The hierarchical aspect separates long‑term planning from short‑term execution. The high‑level policy π_h receives the current state s_t and goal g, and predicts a sub‑goal ϕ(s_{t+k}) k steps ahead. The low‑level policy π_l receives (s_t, sub‑goal) and outputs the action a_t that moves the agent toward the sub‑goal. Both policies are trained offline using hierarchical imitation learning on pre‑collected expert trajectories, augmented with Hindsight Experience Replay (HER) to relabel goals and increase data efficiency. This decomposition is particularly suited to navigation problems where topological changes (affecting planning) and kinematic changes (affecting control) can be addressed by the respective subspaces.

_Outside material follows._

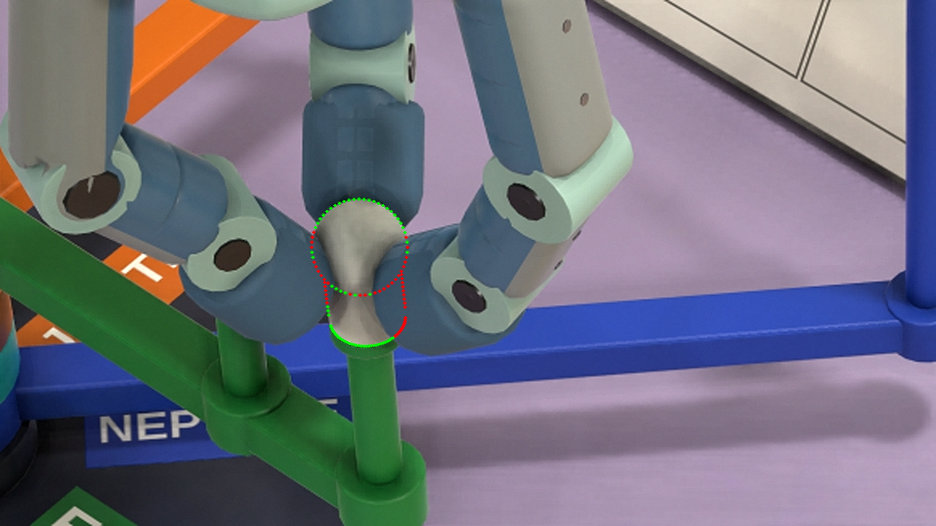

Experimental evaluation is conducted on two benchmark suites: (a) classic MuJoCo maze environments that involve substantial topological modifications, and (b) a complex video‑game‑style navigation simulator built from human‑authored datasets, featuring diverse kinematic dynamics. The authors assess performance using standard continual learning metrics: average success rate (PER), backward transfer (BWT), forward transfer (FWT), and relative memory usage (MEM). HiSPO achieves competitive or superior PER while dramatically reducing MEM compared to replay‑based methods and progressive neural networks. BWT and FWT results show that HiSPO mitigates forgetting and facilitates knowledge transfer across tasks, thanks to its subspace reuse and hierarchical separation.

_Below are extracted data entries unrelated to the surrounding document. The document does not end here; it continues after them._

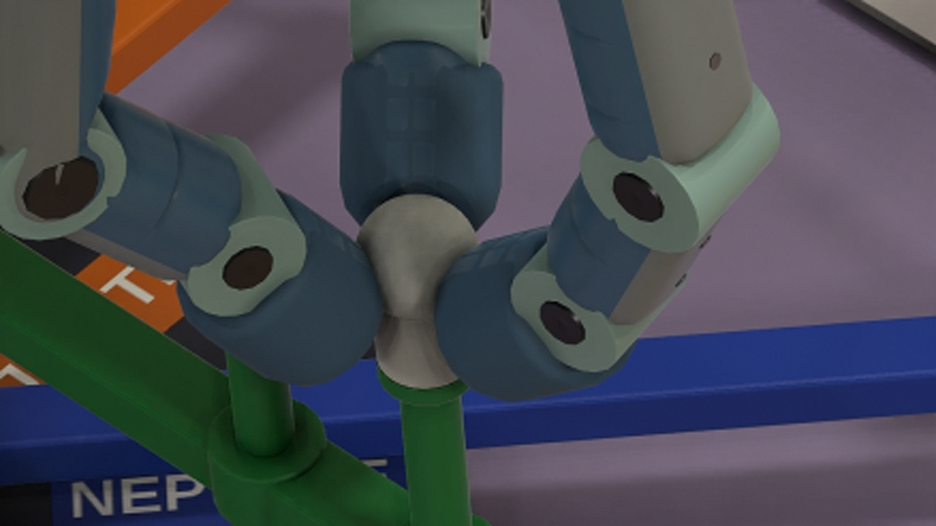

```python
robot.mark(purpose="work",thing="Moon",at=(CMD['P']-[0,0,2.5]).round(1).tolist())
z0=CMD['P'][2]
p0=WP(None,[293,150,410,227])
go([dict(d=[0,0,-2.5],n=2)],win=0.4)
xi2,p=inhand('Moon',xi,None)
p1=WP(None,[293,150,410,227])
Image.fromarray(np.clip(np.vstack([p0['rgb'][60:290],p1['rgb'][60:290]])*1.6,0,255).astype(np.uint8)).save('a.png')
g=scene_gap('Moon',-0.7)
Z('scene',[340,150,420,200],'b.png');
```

Key contributions of the work include: (1) a practical offline continual learning algorithm that leverages hierarchical policy subspaces for scalable adaptation; (2) a new benchmark comprising both robotic and video‑game navigation tasks with publicly released datasets; (3) extensive empirical comparisons demonstrating that HiSPO outperforms state‑of‑the‑art CRL baselines in memory efficiency, adaptability, and overall task performance. The paper also discusses limitations such as the stochastic nature of Dirichlet‑based weight exploration and the computational overhead of maintaining separate high‑ and low‑level networks. Future directions suggested involve Bayesian optimization for anchor weight selection, shared base networks with overlapping subspaces, and extending the approach to more complex, non‑goal‑conditioned domains. Overall, HiSPO represents a significant step toward memory‑efficient, scalable continual learning in offline reinforcement learning settings.